Архипелаг ГУЛАГ. Том 1 - Александр Солженицын
Шрифт:
Интервал:
Вот одно простое и типичное трибунальское дело. В 1941 году в наших бездействующих войсках, стоявших в Монголии, оперчекистские отделы должны были проявить активность и бдительность. Военфельдшер Лозовский, имевший повод приревновать какую-то женщину к лейтенанту Павлу Чульпенёву, это сообразил. Он задал Чульпенёву, с глазу на глаз три вопроса: 1. Как ты думаешь — почему мы отступаем перед немцами? (Чульпенёв: техники у него больше, да и отмобилизовался раньше. Лозовский: нет, это манёвр, мы его заманиваем) 2. Ты веришь в помощь союзников? (Чульпенёв: верю, что помогут, но не бескорыстно. Лозовский: обманут, не помогут ничуть.) 3. Почему Северо-Западным фронтом послан командовать Ворошилов?

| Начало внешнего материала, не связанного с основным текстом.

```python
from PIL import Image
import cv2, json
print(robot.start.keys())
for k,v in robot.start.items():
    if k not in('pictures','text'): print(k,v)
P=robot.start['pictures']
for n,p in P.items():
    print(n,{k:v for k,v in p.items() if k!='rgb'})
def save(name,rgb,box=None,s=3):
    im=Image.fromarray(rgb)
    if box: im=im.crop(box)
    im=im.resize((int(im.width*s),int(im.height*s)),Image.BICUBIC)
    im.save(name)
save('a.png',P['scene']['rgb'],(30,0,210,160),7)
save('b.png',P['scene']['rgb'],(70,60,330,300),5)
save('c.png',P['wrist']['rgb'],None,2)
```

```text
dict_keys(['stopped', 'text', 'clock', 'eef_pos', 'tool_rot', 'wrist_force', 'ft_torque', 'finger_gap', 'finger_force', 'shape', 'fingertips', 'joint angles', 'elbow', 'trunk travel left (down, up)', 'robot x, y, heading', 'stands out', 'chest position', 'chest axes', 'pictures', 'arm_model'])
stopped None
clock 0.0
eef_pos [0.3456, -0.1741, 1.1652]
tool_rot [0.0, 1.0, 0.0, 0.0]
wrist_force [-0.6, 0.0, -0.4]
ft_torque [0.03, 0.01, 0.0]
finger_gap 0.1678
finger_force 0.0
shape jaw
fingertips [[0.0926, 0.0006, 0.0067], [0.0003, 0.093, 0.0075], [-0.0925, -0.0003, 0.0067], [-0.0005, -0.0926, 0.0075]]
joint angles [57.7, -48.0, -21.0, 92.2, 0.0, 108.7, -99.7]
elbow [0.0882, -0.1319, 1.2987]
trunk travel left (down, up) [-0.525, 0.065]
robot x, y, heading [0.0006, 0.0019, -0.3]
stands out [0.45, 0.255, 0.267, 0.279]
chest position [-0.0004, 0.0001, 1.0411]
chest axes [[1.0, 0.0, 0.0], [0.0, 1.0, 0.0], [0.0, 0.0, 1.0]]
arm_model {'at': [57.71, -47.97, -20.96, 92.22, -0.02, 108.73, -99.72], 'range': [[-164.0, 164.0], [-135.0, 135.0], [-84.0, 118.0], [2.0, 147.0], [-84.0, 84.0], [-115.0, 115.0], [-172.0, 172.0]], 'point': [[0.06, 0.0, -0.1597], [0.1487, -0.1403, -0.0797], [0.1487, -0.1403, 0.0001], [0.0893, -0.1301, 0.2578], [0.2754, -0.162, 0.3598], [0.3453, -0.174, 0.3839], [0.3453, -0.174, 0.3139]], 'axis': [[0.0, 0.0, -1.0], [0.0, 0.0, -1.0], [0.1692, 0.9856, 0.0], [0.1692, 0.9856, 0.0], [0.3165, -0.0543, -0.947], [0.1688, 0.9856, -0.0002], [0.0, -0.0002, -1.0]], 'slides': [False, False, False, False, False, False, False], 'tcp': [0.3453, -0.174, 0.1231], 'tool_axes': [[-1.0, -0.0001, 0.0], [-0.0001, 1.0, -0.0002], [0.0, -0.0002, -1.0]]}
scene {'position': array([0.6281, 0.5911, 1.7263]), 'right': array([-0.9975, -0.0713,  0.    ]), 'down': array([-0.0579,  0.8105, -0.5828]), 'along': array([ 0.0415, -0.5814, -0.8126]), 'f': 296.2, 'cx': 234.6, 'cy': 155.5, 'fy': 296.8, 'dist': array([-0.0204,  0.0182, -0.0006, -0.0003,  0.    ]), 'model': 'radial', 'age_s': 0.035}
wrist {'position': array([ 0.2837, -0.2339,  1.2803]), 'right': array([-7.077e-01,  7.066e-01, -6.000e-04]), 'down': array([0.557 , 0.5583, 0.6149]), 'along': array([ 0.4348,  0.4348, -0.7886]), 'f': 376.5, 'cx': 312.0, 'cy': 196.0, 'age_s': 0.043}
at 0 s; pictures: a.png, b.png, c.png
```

Чульпенёв ответил и забыл. А Лозовский написал донос. Чульпенёв вызван в политотдел дивизии и исключён из комсомола: за пораженческие настроения, за восхваление немецкой техники, за умаление стратегии нашего командования. Больше всего при этом ораторствует комсорг Калягин (он на Халхин-Голе при Чульпенёве проявил себя трусом, и теперь ему удобно навсегда убрать свидетеля).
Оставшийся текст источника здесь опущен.